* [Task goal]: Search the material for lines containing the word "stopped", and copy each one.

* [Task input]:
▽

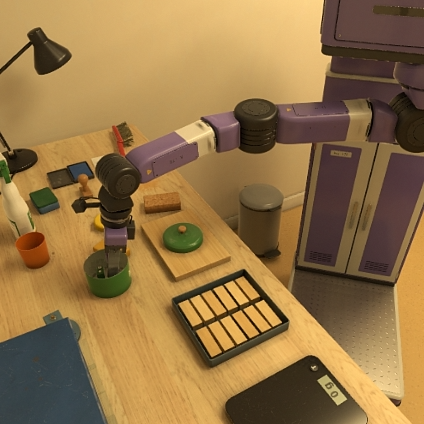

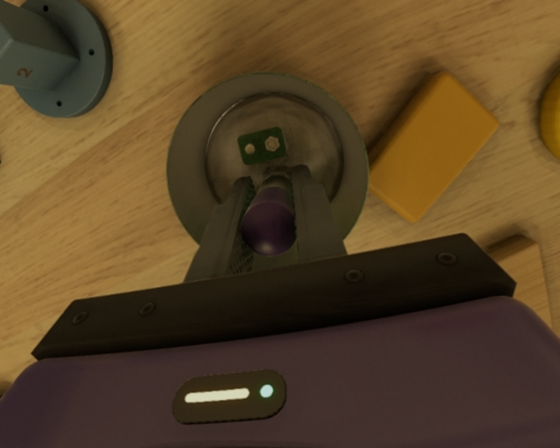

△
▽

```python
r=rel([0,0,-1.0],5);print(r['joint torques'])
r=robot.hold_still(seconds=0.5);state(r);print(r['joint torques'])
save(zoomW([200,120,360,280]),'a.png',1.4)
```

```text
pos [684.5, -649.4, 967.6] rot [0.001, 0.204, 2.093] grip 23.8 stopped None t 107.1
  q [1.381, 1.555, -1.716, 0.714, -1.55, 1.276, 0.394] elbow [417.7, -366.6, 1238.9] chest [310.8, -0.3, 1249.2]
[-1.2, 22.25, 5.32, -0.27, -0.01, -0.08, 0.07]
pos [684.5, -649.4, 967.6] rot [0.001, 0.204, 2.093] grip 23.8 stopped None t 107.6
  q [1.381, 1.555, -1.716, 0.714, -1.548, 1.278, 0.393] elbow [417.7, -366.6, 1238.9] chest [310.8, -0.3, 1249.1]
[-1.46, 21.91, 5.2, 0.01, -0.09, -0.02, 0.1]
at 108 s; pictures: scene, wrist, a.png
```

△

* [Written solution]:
pos [684.5, -649.4, 967.6] rot [0.001, 0.204, 2.093] grip 23.8 stopped None t 107.1
pos [684.5, -649.4, 967.6] rot [0.001, 0.204, 2.093] grip 23.8 stopped None t 107.6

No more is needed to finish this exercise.